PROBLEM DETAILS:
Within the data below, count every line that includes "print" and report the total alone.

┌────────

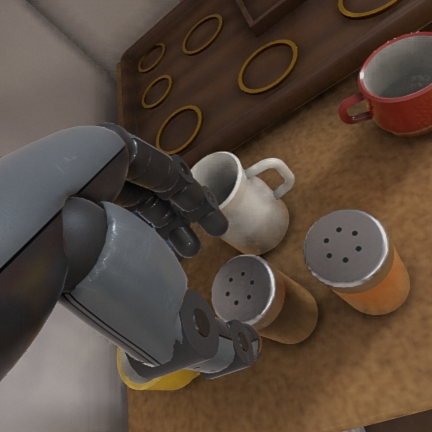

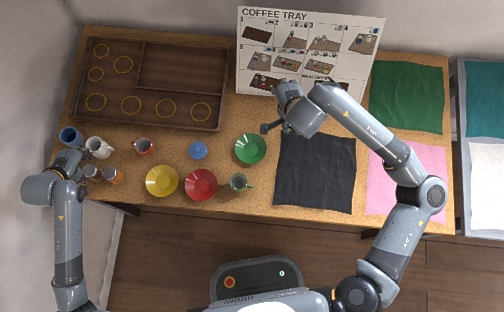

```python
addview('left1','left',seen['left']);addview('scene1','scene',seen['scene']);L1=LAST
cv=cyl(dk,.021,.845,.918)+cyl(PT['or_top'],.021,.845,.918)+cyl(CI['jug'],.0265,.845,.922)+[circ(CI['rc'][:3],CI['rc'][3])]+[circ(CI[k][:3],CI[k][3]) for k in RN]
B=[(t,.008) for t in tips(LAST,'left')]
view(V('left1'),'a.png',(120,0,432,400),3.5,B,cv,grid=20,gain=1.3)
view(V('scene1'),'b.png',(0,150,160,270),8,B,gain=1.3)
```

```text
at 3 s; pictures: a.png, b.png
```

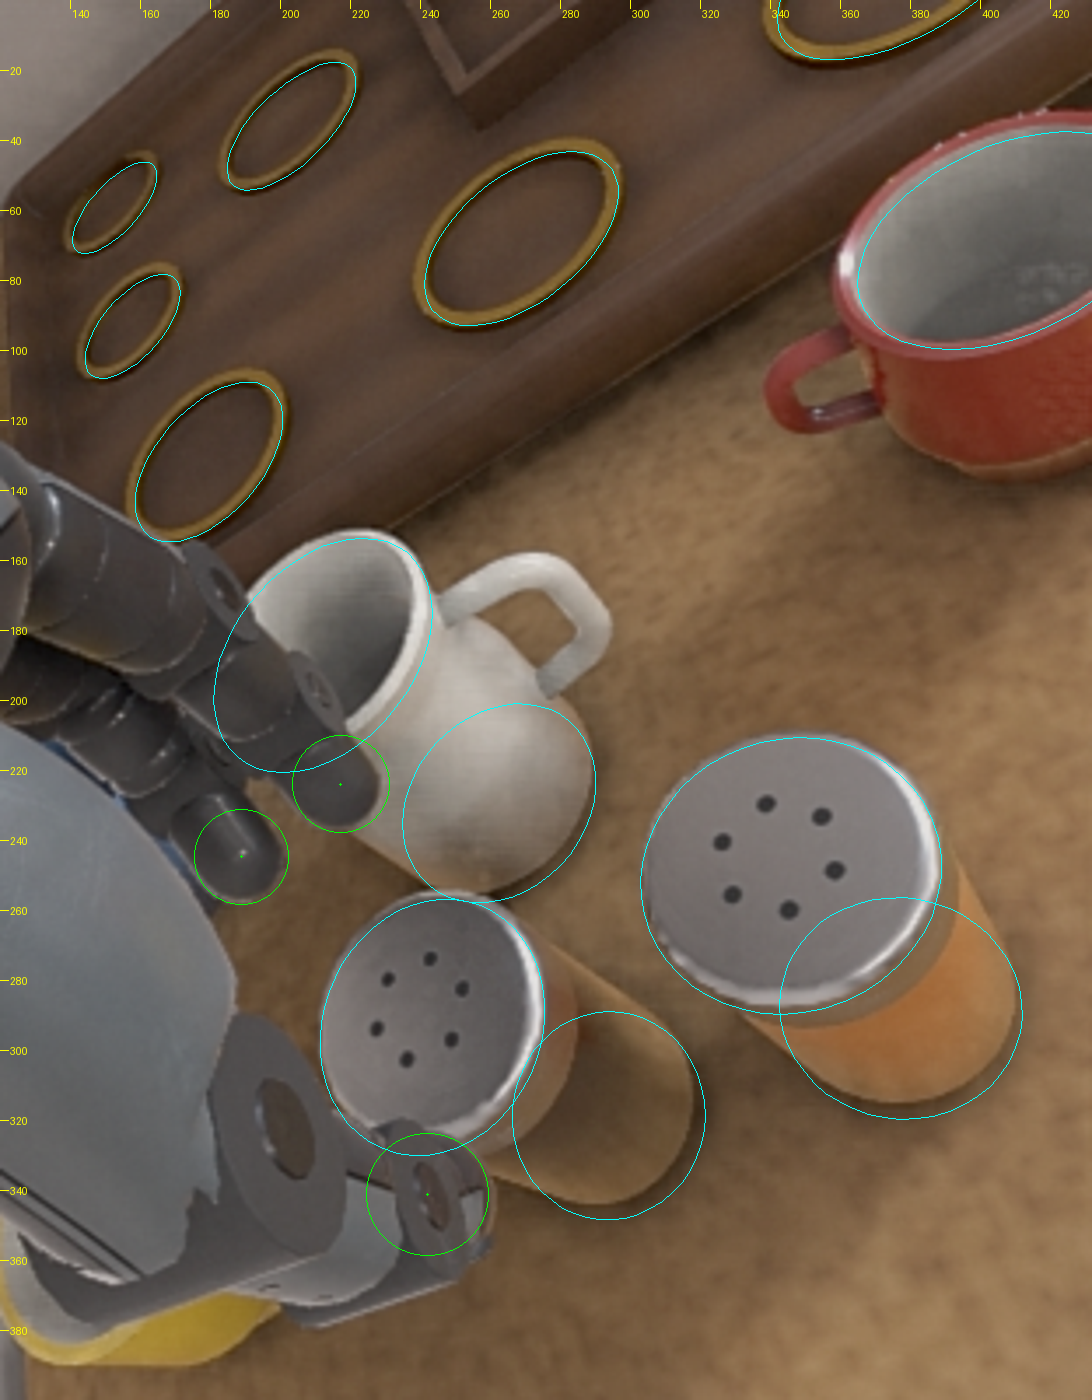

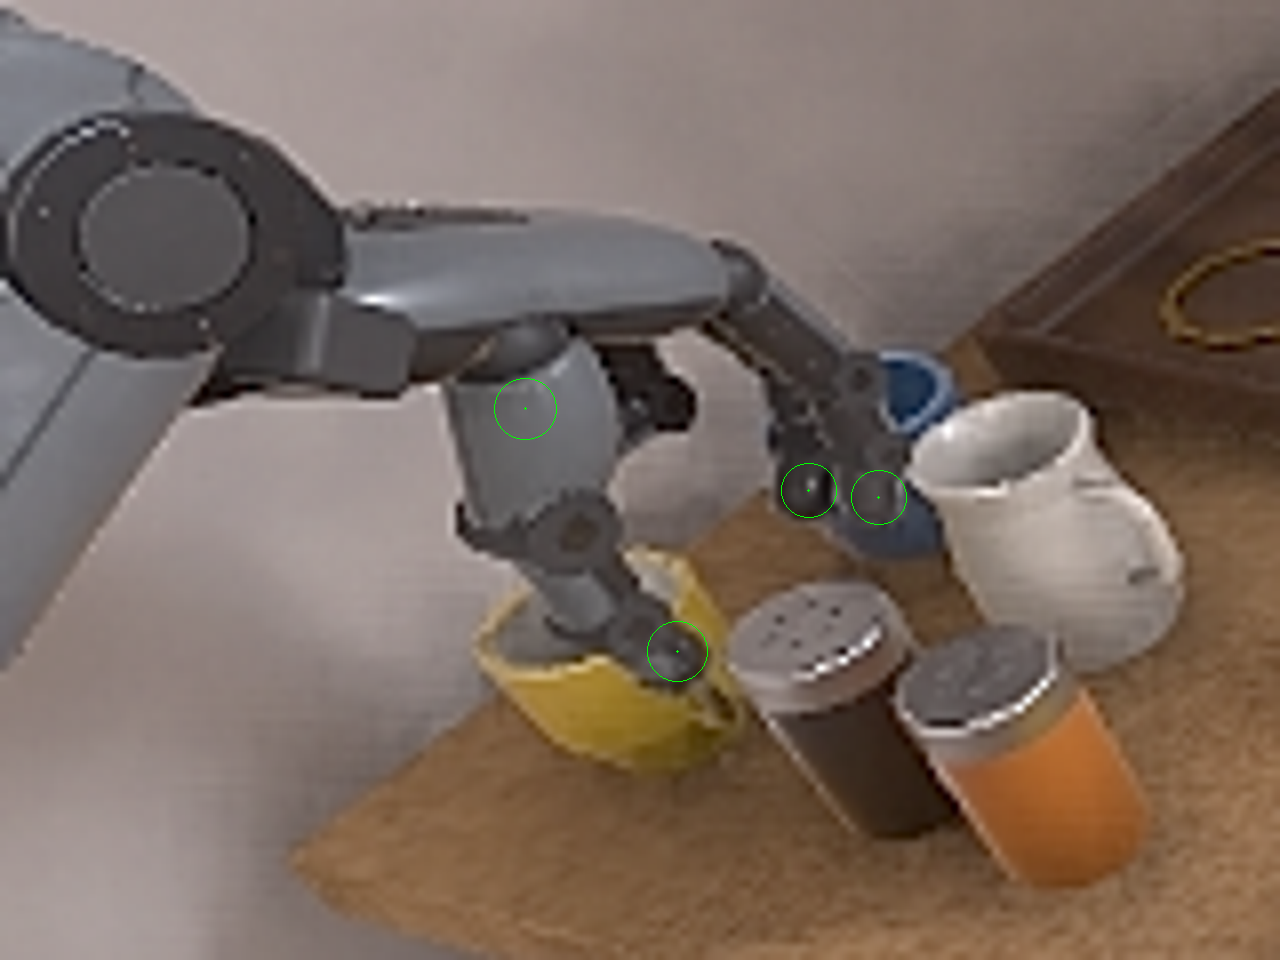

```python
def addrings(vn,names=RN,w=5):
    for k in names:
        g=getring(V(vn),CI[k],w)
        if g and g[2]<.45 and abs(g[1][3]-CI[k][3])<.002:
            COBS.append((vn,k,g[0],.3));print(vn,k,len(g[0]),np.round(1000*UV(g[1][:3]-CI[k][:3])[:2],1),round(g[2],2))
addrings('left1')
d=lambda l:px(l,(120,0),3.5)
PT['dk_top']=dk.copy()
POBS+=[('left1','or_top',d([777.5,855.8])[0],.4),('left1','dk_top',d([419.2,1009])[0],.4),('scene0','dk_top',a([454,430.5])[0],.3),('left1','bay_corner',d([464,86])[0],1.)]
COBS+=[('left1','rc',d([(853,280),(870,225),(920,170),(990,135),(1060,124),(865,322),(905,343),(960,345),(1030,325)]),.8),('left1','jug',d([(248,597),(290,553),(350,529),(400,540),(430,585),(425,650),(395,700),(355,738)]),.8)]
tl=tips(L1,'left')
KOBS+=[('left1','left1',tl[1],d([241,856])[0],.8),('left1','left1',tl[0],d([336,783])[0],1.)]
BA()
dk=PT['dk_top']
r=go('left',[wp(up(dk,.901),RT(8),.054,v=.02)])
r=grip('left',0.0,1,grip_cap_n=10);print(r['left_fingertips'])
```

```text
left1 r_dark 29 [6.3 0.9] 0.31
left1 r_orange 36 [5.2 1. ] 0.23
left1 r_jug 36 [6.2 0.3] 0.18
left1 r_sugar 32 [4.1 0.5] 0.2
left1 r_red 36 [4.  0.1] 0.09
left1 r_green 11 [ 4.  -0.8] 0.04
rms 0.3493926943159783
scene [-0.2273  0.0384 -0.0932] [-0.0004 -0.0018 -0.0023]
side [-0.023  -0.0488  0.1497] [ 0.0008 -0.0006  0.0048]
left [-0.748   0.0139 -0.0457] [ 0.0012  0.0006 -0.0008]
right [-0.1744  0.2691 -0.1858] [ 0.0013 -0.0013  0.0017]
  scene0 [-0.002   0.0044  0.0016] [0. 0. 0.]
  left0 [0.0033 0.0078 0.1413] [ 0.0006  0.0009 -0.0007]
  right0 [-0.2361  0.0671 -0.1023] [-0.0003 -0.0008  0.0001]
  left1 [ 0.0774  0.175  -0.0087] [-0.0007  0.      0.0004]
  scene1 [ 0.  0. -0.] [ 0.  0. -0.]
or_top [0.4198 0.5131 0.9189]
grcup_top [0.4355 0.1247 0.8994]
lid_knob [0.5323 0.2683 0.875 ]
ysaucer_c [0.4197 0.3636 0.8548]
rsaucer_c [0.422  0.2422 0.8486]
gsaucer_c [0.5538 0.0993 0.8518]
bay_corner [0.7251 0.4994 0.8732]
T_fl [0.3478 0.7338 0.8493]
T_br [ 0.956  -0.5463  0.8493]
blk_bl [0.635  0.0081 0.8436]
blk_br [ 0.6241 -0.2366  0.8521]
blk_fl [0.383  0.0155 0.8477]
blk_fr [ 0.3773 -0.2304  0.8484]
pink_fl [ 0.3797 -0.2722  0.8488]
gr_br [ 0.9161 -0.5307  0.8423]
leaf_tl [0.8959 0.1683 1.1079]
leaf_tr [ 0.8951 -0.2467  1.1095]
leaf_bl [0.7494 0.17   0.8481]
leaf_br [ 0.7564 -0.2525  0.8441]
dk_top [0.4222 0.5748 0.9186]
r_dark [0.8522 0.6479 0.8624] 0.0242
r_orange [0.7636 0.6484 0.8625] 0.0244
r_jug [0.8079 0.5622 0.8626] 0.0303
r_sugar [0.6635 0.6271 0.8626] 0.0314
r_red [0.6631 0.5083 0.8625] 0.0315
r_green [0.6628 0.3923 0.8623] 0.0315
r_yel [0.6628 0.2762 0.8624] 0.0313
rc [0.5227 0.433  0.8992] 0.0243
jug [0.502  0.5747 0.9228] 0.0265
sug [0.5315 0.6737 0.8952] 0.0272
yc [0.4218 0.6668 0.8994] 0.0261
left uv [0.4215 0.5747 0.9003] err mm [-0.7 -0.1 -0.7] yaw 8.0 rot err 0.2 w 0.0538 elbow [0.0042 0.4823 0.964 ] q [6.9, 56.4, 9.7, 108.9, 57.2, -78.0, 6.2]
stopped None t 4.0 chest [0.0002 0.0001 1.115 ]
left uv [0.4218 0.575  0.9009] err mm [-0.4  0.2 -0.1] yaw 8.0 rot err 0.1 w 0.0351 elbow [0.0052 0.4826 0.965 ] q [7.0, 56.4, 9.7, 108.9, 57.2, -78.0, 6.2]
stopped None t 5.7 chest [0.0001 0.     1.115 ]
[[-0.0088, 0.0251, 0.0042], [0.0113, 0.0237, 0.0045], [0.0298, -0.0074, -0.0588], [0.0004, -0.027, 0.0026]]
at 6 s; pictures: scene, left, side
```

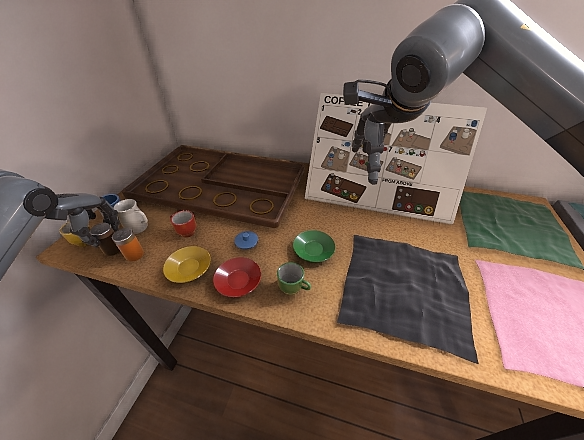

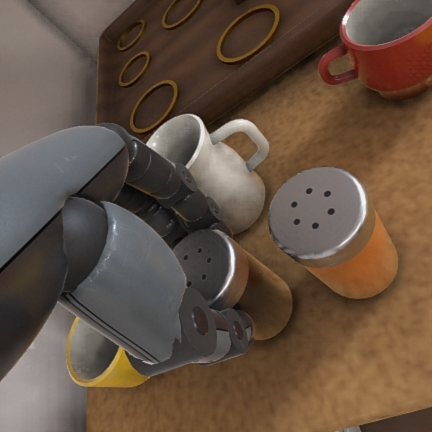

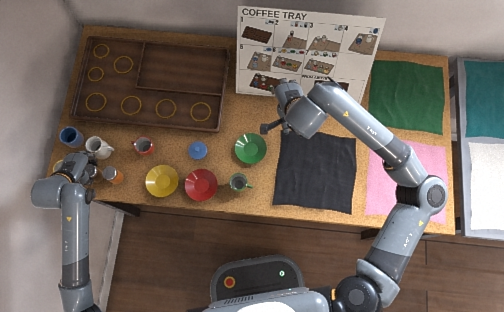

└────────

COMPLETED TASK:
2